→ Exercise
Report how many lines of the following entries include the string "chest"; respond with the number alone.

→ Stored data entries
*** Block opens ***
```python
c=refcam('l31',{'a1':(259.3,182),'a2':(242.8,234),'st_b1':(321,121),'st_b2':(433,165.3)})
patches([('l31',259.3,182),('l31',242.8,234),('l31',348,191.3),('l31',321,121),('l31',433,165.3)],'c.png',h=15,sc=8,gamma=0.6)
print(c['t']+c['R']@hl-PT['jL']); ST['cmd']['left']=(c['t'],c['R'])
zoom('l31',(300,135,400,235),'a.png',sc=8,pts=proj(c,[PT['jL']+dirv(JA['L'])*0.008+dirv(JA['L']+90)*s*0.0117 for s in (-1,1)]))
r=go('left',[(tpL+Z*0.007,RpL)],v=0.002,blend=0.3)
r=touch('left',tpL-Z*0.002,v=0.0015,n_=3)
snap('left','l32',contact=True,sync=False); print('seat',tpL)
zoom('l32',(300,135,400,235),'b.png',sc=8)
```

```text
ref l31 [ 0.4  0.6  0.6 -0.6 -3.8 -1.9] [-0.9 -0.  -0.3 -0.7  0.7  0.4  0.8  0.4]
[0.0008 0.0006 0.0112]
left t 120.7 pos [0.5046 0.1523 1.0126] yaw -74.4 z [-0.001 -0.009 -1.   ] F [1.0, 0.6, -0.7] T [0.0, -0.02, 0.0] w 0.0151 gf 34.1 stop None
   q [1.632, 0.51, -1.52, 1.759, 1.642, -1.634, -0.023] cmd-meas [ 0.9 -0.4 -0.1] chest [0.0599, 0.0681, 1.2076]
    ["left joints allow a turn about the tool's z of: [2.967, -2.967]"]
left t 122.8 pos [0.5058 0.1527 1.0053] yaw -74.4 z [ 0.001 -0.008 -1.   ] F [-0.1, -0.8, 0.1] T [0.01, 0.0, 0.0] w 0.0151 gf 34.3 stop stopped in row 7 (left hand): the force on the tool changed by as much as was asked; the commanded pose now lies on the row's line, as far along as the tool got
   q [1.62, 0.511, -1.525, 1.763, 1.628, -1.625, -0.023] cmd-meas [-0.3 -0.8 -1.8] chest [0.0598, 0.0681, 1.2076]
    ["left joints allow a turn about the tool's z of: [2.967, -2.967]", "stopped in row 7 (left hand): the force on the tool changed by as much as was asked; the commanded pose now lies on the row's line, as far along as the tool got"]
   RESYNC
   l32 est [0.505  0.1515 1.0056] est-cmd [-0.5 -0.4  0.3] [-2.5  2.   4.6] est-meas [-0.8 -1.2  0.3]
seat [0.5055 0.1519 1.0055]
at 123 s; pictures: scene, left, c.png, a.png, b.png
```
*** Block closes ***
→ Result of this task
2